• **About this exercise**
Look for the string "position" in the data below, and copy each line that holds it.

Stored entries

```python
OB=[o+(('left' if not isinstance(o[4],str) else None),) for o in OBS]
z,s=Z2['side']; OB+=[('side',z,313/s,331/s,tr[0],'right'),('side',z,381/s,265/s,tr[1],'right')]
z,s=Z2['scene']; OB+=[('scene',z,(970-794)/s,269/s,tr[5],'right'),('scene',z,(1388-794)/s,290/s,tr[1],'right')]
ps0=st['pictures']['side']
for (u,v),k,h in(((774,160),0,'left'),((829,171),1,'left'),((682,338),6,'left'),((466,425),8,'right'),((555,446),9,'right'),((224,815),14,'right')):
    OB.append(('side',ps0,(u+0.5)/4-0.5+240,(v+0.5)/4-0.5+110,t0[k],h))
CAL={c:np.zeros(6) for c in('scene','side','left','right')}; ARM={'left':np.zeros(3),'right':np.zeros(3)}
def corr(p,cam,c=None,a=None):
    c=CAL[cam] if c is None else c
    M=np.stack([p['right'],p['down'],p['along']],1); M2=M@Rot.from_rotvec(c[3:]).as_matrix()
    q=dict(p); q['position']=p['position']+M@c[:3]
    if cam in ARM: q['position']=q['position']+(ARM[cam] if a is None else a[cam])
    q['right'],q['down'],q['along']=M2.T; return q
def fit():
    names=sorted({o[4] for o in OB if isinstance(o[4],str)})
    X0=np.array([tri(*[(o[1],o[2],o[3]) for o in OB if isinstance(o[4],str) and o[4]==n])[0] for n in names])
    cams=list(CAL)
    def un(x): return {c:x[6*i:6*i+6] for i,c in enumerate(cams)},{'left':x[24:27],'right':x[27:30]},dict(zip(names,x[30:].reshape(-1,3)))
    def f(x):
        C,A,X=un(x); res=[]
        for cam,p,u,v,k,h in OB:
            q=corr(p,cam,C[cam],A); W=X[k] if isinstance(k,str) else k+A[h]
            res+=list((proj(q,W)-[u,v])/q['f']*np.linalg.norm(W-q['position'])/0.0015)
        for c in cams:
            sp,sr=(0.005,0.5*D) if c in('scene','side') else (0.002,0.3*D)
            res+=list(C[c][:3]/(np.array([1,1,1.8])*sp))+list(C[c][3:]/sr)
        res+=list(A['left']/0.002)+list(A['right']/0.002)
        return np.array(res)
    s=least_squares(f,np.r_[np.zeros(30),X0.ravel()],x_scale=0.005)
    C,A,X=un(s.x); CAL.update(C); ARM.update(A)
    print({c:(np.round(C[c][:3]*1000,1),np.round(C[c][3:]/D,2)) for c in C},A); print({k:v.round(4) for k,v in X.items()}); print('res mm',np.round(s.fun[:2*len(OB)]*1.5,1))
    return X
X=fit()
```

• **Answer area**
    q=dict(p); q['position']=p['position']+M@c[:3]
    if cam in ARM: q['position']=q['position']+(ARM[cam] if a is None else a[cam])
            res+=list((proj(q,W)-[u,v])/q['f']*np.linalg.norm(W-q['position'])/0.0015)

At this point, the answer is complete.